Marine Le Pen (Mitte) Die Grande Dame der französischen Nationalpopulisten plädiert für eine "vernünftige Klimapolitik" (Grégory ROOSE/Pixabay)
Marine Le Pen (Mitte) Die Grande Dame der französischen Nationalpopulisten plädiert für eine “vernünftige Klimapolitik” (Grégory ROOSE/Pixabay)

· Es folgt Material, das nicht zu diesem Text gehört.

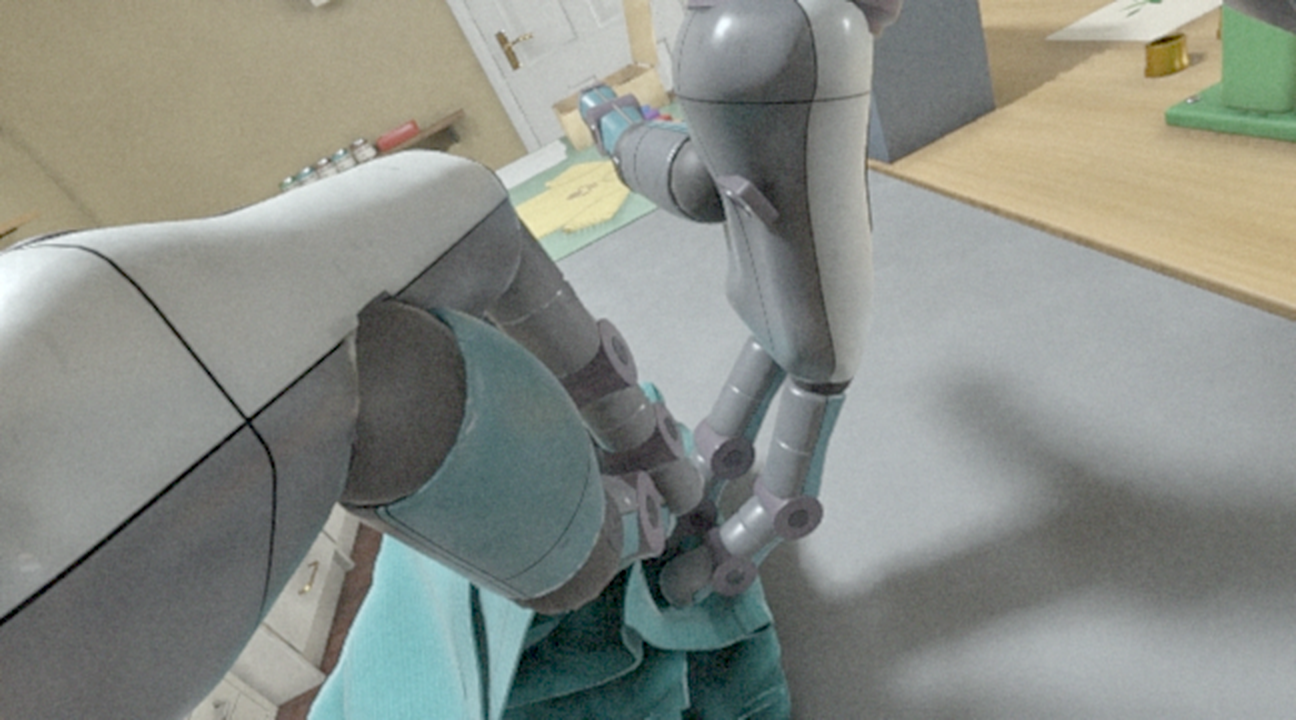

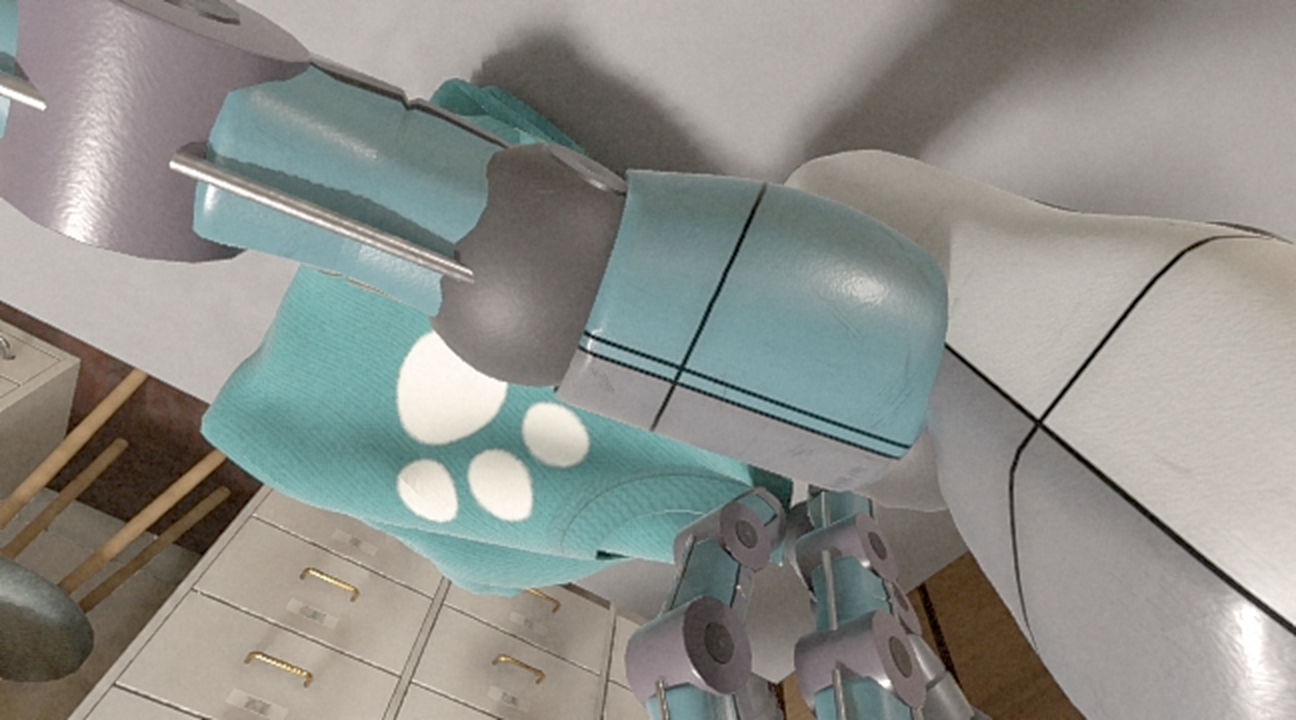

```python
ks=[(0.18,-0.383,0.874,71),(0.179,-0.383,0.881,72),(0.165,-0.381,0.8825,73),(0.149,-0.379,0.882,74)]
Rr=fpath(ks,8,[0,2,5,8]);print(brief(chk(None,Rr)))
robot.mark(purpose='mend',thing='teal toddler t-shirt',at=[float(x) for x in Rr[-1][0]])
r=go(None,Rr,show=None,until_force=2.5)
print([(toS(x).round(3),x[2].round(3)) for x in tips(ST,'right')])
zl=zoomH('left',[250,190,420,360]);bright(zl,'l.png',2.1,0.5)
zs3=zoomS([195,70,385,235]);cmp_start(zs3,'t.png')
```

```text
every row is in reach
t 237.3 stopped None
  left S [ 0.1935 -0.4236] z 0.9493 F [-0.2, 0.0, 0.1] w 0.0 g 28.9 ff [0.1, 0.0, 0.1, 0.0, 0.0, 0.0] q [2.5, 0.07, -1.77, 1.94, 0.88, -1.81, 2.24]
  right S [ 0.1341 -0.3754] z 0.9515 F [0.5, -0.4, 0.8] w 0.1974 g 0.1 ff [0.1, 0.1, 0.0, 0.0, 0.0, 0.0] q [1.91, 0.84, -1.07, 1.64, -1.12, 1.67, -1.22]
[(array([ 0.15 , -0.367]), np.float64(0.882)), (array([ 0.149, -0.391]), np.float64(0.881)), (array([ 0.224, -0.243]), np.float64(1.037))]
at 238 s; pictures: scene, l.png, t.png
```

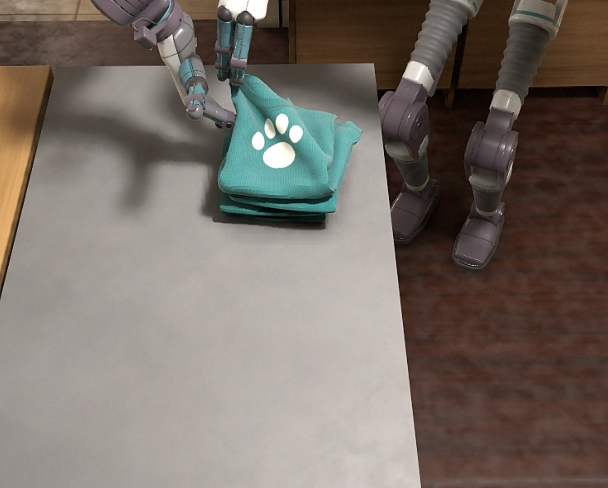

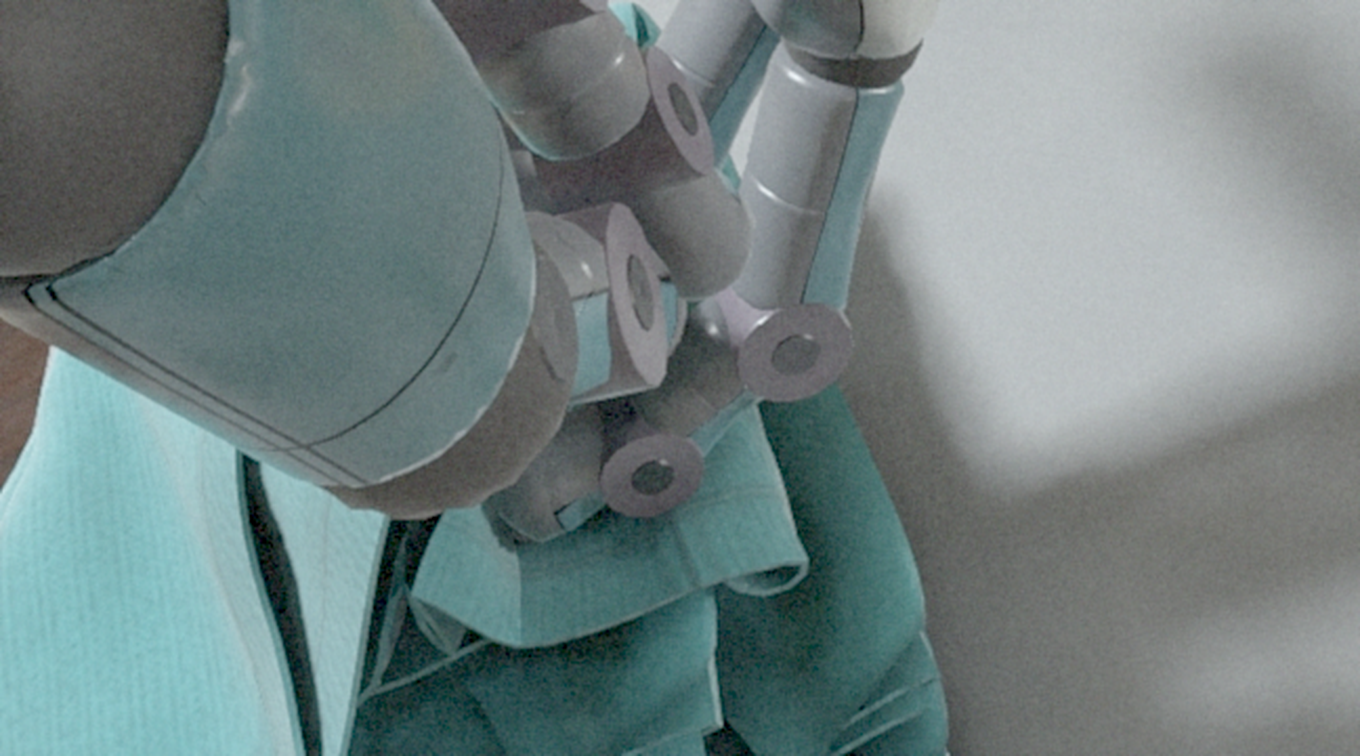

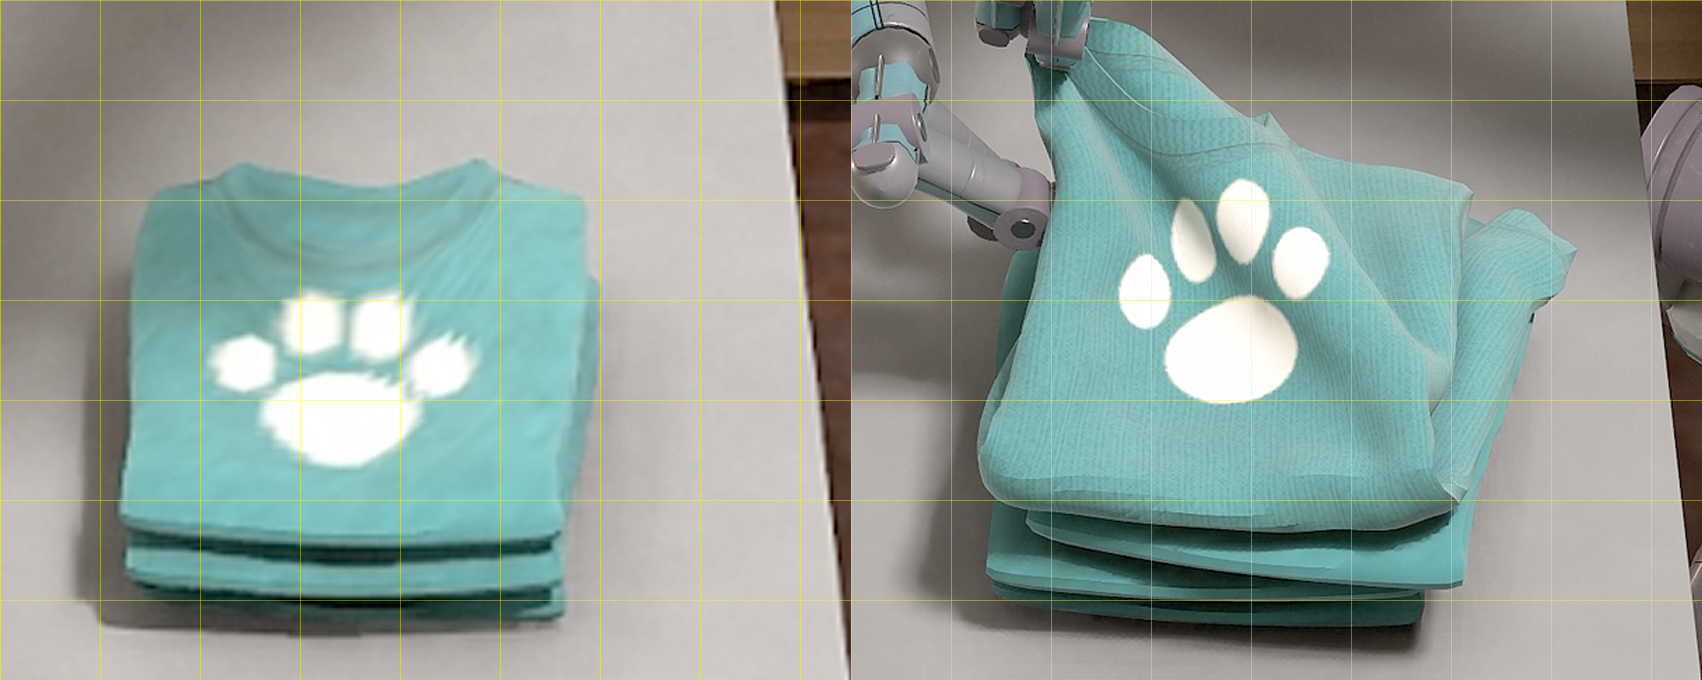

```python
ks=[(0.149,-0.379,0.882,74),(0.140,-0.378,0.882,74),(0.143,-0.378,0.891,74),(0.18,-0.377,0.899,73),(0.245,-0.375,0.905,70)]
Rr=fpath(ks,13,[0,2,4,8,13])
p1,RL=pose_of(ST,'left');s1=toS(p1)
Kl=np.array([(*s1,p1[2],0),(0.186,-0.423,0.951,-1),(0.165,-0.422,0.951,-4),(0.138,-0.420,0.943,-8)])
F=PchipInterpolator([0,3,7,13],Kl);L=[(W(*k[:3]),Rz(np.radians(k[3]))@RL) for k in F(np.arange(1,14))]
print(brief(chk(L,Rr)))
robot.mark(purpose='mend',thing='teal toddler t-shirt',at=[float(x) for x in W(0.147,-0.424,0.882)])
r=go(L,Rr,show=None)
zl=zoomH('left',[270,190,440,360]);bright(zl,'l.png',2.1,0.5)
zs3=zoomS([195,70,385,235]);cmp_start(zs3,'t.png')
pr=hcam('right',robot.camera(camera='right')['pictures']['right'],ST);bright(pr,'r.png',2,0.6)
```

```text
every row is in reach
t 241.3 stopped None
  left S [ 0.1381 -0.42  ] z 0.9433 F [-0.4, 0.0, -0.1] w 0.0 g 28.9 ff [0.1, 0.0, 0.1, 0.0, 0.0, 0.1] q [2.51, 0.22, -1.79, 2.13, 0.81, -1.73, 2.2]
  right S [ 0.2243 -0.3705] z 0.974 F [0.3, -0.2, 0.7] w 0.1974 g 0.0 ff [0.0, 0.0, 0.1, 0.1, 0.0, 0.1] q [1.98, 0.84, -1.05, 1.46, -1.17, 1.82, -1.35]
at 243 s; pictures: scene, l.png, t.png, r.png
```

Eine der Kernaussagen der Rechtspartei Rassemblement National (RN) für die kommenden Wahlkämpfe lautet: Die Pariser Öko-Eliten etablieren eine Verbotskultur gegen die Landbevölkerung und die kleinen Leute in den Provinzstädten. Eine weitere Botschaft der Nationalpopulisten ist: Wir sind die Vernünftigen. Auch wir wollen auch den Klimawandel eindämmen, dabei aber nicht übertreiben. Die dritte Botschaft sagt: Im Alltag soll alles so bleiben wie es war. Klimapolitik geht auch ohne Änderung der Konsumgewohnheiten. Neue Techniken werden es richten.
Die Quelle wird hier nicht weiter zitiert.